2 - Como cuidar da saúde mental dos mais velhos durante o isolamento social?

A saúde mental está relacionada com o bem-estar de qualquer pessoa e influi diretamente sobre como vamos encarar uma doença física. Nos idosos isso tem ainda mais relevância, pois eles geralmente acumulam comorbidades (doenças) no decorrer da vida, que têm agravos acelerados quando há quadros de depressão ou ansiedade associados. Para evitar o surgimento do sofrimento mental, é importante incluir os idosos nas atividades simples do dia a dia, especialmente aquelas tidas como novas, como uso do celular em vídeo chamada, ou uso de plataformas de streaming para o entretenimento.Estimular novos aprendizados favorece a curiosidade e estimula diálogos. Isso evita o autoisolamento, que pode contribuir para pensamentos negativos e sensação de incompetência ou incapacidade frente os desafios do dia a dia, culminando em sofrimento mental e depressão.
O convívio social para os idosos tem um papel ainda mais importante, para manter a plasticidade neural ativa, pois os idosos aprendem com seus netos e filhos a mexer na internet, ou qual música é novidade. Esse aprendizado os tira da zona de conforto, mantendo seus neurônios ativos e evitando ou retardando sintomas de depressão e demência.

3 - O que é velhofobia? Acha que isso aumentou em tempos de pandemia?

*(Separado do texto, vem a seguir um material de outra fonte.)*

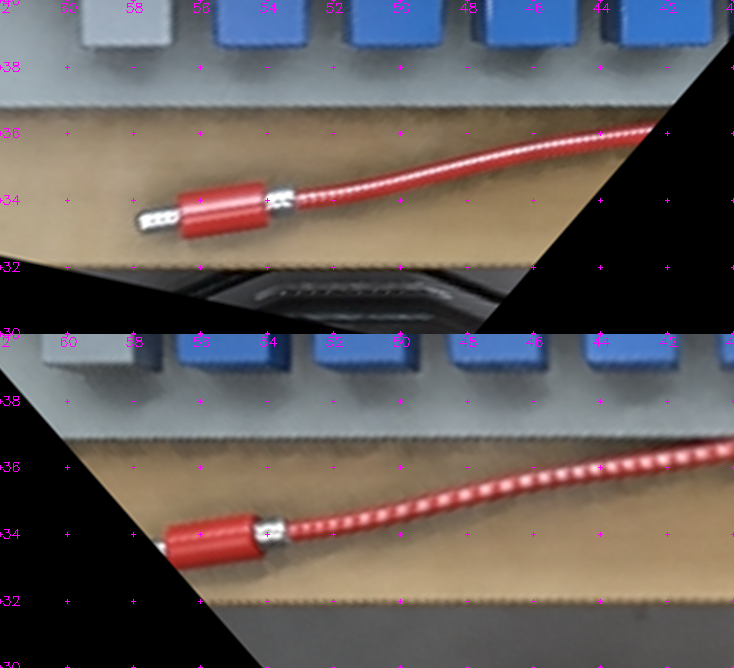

Velhofobia é o medo de envelhecer, que aumentou significativamente durante a pandemia. Em uma sociedade em que a beleza física está associada a juventude e saúde, é de se esperar que as pessoas tenham medo de envelhecer, haja visto que o Brasil é considerado campeão em número de procedimentos estéticos. Contudo, esses procedimentos podem ser arriscados, quando realizados sem o acompanhamento adequado da saúde global, podendo evoluir com graves complicações à saúde, como tromboembolismos, em casos de cirurgias, e deformações, em casos de procedimentos injetáveis, contribuindo para redução da qualidade de vida dos pacientes. O medo de envelhecer está associado também ao ageísmo, que é o preconceito com as pessoas idosas, com atitudes de desprezo ou o tratamento do idoso como um ser invisível, o que piora o adoecimento mental dessa população. Por isso é importante incluir os idosos em todas as atividades, respeitando suas diferenças e limites, para que o envelhecer se torne mais natural e saudável para todas as gerações.